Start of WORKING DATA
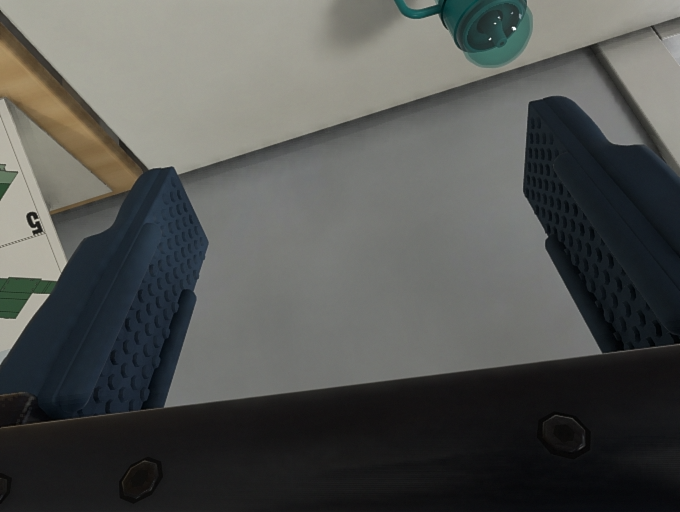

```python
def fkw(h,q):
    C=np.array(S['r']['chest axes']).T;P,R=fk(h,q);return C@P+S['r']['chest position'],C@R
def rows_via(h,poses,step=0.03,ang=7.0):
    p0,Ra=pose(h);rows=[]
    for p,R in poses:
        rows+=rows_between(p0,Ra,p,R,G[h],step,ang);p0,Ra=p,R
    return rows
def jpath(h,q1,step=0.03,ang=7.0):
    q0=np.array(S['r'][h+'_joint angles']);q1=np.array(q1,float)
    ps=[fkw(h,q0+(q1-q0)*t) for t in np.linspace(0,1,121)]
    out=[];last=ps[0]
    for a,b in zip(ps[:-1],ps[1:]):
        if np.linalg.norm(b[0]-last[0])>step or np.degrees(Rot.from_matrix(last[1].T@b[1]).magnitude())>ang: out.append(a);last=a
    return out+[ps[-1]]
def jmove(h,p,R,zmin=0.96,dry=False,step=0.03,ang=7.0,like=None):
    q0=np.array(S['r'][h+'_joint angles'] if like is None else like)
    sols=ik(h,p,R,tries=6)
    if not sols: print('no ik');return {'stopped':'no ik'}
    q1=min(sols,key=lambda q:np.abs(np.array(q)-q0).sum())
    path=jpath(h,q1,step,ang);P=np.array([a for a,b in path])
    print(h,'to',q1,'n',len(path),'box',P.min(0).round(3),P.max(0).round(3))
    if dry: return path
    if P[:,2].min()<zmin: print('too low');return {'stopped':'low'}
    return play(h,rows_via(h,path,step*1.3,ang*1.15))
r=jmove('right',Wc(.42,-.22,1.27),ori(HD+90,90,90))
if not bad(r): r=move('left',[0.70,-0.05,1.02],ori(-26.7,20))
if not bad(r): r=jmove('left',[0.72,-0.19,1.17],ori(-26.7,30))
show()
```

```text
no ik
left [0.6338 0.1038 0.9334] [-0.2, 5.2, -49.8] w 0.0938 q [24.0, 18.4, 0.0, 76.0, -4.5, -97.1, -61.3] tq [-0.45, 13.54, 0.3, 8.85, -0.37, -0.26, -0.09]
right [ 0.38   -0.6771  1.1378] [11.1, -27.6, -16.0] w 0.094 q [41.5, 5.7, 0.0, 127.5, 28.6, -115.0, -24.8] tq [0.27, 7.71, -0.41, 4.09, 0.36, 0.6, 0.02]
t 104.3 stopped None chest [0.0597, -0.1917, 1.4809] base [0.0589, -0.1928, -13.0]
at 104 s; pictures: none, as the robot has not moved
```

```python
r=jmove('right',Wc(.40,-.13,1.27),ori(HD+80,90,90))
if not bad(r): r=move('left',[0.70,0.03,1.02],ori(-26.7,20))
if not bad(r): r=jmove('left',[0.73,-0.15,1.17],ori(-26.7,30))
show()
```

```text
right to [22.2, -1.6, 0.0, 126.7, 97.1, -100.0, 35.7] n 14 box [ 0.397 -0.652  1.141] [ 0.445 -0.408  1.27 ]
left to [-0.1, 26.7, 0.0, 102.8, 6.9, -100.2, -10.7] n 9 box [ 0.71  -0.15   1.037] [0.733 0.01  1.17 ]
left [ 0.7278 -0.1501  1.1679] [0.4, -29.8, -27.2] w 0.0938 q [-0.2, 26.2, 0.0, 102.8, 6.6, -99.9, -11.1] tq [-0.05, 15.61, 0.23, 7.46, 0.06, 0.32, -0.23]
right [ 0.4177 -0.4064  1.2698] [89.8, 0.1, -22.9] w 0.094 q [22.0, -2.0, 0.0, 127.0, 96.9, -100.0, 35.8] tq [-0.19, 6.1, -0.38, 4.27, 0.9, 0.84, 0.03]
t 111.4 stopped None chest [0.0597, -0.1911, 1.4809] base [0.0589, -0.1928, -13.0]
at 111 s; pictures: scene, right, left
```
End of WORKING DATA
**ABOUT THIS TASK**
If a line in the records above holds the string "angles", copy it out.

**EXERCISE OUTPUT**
    q0=np.array(S['r'][h+'_joint angles']);q1=np.array(q1,float)
    q0=np.array(S['r'][h+'_joint angles'] if like is None else like)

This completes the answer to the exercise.